The dissertation entails the design of some neural front-ends. For this purpose, a LNA-shared architecture has been proposed that exploits a wide-band LNA in a frequency-division multiplexing mode. This work aims to provide design rules to deal with trade-offs between input-referred noise, bandwidth, and power consumption, analysing the main CMOS structures to enhance the overall performance of a generic neural front-end. Furthermore, an innovative high-density architecture has been proposed that exploits a double switching approach. At the system level, the time-division multiplexing mode allows for increasing the number of electrodes processed by the neural front-end and rejecting the EDO at the same time. The open-loop chopper-stabilization neural front-end has been fabricated in a 0.13μm CMOS process with an occupied area of 0.0268mm2, consuming about 2μA from a 0.8V supply voltage. It achieves an integral noise of 4.19μVrms (2.58μVrms) from 1 to 10kHz (from 300 to 7.5kHz) and results in a noise efficiency factor (NEF) of 2.17 (1.62). Besides achieving a maximum gain of 38.67dB with a tuning range of about 12dB.
In the framework of a research cooperation with Corticale S.R.L., a Time-Interleaved ADC-SAR has been developed and an experimental prototype has been realized.
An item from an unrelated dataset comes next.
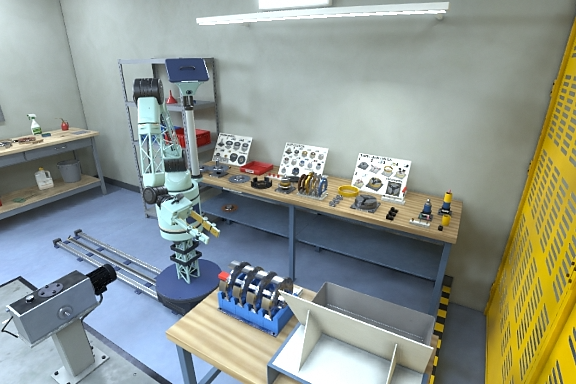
The proposed 12-bit Time-Interleaved ADC-SAR aims to convert 256 signals from a shank-based SiNPAS probe. The proposed design has been realized in a 180nm CMOS technology (1P6M) with a supply voltage of 1.8V, guaranteeing a sampling frequency of 6.667MHz with a reference clock frequency of 100MHz. The preliminary measurement results have shown an ENOB of 11.6 bits with a noise floor below the LSB, equal to 256μV_RMS, showing an occupied area of 0.229mm2.